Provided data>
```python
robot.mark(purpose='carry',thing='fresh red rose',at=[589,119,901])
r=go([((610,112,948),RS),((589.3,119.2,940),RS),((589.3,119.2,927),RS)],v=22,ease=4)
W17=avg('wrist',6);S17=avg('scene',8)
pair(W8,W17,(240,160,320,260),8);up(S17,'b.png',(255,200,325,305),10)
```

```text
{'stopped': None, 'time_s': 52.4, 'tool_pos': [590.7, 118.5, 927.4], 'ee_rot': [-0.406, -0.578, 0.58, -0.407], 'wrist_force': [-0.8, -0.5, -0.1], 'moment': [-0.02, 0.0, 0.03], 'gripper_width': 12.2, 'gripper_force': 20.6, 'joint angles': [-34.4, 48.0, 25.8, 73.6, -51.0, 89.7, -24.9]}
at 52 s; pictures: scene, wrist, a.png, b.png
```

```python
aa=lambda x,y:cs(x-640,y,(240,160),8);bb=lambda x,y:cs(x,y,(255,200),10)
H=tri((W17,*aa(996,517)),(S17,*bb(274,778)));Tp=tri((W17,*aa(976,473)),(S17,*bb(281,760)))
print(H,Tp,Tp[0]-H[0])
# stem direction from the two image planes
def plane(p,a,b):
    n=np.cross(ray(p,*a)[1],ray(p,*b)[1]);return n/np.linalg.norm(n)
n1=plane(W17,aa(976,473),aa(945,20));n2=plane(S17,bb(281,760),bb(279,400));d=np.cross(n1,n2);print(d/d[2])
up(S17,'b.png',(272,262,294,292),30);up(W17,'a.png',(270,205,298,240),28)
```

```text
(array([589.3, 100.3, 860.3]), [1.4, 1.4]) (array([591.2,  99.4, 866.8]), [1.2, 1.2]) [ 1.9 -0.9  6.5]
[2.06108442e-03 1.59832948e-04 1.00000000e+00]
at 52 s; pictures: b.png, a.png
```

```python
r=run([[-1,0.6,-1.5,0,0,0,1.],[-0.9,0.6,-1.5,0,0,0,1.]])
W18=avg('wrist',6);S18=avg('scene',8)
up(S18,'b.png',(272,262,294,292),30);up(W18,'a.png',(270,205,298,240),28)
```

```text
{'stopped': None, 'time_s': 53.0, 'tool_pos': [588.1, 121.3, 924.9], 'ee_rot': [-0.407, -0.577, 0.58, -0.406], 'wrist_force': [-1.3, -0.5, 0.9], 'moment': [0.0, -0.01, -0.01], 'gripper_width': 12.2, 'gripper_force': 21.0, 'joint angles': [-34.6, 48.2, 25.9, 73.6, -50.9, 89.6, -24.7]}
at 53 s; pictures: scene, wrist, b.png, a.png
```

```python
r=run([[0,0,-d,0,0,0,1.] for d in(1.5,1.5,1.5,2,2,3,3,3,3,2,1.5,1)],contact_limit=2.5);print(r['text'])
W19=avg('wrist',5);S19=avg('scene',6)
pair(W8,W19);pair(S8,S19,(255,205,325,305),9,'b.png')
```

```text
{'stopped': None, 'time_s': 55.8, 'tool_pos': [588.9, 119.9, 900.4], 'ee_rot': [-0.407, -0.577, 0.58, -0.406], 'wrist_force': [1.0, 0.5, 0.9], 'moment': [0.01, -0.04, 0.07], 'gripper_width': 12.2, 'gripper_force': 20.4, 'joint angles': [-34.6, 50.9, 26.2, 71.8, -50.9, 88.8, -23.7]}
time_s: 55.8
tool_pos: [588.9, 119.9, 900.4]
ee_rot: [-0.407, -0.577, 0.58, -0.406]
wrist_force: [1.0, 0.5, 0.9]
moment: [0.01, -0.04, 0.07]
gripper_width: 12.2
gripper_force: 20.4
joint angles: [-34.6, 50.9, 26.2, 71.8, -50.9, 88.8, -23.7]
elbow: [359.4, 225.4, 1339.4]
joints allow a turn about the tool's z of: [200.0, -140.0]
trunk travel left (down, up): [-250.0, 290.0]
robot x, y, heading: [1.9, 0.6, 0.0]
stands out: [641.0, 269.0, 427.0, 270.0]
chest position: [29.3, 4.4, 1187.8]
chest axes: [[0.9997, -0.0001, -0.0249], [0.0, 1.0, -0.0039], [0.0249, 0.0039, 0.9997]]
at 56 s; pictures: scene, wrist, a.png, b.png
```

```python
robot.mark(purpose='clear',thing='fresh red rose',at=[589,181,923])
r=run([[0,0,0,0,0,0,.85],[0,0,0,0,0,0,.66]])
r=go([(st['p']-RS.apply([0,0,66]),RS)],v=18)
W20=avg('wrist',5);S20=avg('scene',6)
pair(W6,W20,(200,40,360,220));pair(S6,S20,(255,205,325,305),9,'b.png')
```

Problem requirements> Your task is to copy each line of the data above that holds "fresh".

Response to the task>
robot.mark(purpose='carry',thing='fresh red rose',at=[589,119,901])
robot.mark(purpose='clear',thing='fresh red rose',at=[589,181,923])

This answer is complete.